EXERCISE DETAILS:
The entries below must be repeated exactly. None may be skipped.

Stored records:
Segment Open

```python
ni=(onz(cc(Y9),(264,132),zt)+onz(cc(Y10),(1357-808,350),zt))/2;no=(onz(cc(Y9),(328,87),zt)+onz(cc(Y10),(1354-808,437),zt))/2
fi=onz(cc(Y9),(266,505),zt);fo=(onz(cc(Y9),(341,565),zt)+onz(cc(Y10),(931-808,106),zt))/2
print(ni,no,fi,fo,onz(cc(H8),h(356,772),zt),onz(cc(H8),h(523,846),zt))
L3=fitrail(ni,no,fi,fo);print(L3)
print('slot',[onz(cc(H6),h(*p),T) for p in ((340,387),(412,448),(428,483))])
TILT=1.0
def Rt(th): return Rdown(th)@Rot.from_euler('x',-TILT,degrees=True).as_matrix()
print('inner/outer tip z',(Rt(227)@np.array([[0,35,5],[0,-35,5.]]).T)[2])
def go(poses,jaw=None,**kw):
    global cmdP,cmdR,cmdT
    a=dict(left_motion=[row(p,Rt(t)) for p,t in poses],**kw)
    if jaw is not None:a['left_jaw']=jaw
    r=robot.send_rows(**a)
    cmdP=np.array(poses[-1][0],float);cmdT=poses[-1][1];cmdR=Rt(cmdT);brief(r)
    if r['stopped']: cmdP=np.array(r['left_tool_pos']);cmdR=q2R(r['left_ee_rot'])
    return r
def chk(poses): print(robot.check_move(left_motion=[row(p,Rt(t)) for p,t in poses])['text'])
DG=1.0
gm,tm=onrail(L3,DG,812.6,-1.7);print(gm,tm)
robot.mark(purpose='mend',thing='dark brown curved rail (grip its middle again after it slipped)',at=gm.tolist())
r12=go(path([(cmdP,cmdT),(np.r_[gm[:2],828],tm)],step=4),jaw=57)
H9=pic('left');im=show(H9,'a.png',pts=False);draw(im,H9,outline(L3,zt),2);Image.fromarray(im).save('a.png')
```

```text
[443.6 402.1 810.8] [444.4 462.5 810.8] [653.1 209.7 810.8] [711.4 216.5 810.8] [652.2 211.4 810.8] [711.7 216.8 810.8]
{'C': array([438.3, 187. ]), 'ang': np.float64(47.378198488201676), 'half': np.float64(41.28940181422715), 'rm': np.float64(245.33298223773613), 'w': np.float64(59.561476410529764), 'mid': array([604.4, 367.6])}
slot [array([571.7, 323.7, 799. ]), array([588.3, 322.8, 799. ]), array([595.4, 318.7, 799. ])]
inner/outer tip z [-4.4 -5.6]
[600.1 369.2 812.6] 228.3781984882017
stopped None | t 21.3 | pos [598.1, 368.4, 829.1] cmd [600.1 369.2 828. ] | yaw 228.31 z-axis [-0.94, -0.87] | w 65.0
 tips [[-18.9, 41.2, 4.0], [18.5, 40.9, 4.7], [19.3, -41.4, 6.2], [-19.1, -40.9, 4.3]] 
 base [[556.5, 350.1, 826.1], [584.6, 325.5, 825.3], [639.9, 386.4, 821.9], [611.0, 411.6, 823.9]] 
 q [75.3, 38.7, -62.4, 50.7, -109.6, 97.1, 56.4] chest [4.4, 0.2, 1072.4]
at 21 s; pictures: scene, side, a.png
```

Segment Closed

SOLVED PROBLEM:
```python
ni=(onz(cc(Y9),(264,132),zt)+onz(cc(Y10),(1357-808,350),zt))/2;no=(onz(cc(Y9),(328,87),zt)+onz(cc(Y10),(1354-808,437),zt))/2
fi=onz(cc(Y9),(266,505),zt);fo=(onz(cc(Y9),(341,565),zt)+onz(cc(Y10),(931-808,106),zt))/2
print(ni,no,fi,fo,onz(cc(H8),h(356,772),zt),onz(cc(H8),h(523,846),zt))
L3=fitrail(ni,no,fi,fo);print(L3)
print('slot',[onz(cc(H6),h(*p),T) for p in ((340,387),(412,448),(428,483))])
TILT=1.0
def Rt(th): return Rdown(th)@Rot.from_euler('x',-TILT,degrees=True).as_matrix()
print('inner/outer tip z',(Rt(227)@np.array([[0,35,5],[0,-35,5.]]).T)[2])
def go(poses,jaw=None,**kw):
    global cmdP,cmdR,cmdT
    a=dict(left_motion=[row(p,Rt(t)) for p,t in poses],**kw)
    if jaw is not None:a['left_jaw']=jaw
    r=robot.send_rows(**a)
    cmdP=np.array(poses[-1][0],float);cmdT=poses[-1][1];cmdR=Rt(cmdT);brief(r)
    if r['stopped']: cmdP=np.array(r['left_tool_pos']);cmdR=q2R(r['left_ee_rot'])
    return r
def chk(poses): print(robot.check_move(left_motion=[row(p,Rt(t)) for p,t in poses])['text'])
DG=1.0
gm,tm=onrail(L3,DG,812.6,-1.7);print(gm,tm)
robot.mark(purpose='mend',thing='dark brown curved rail (grip its middle again after it slipped)',at=gm.tolist())
r12=go(path([(cmdP,cmdT),(np.r_[gm[:2],828],tm)],step=4),jaw=57)
H9=pic('left');im=show(H9,'a.png',pts=False);draw(im,H9,outline(L3,zt),2);Image.fromarray(im).save('a.png')
```

```text
[443.6 402.1 810.8] [444.4 462.5 810.8] [653.1 209.7 810.8] [711.4 216.5 810.8] [652.2 211.4 810.8] [711.7 216.8 810.8]
{'C': array([438.3, 187. ]), 'ang': np.float64(47.378198488201676), 'half': np.float64(41.28940181422715), 'rm': np.float64(245.33298223773613), 'w': np.float64(59.561476410529764), 'mid': array([604.4, 367.6])}
slot [array([571.7, 323.7, 799. ]), array([588.3, 322.8, 799. ]), array([595.4, 318.7, 799. ])]
inner/outer tip z [-4.4 -5.6]
[600.1 369.2 812.6] 228.3781984882017
stopped None | t 21.3 | pos [598.1, 368.4, 829.1] cmd [600.1 369.2 828. ] | yaw 228.31 z-axis [-0.94, -0.87] | w 65.0
 tips [[-18.9, 41.2, 4.0], [18.5, 40.9, 4.7], [19.3, -41.4, 6.2], [-19.1, -40.9, 4.3]] 
 base [[556.5, 350.1, 826.1], [584.6, 325.5, 825.3], [639.9, 386.4, 821.9], [611.0, 411.6, 823.9]] 
 q [75.3, 38.7, -62.4, 50.7, -109.6, 97.1, 56.4] chest [4.4, 0.2, 1072.4]
at 21 s; pictures: scene, side, a.png
```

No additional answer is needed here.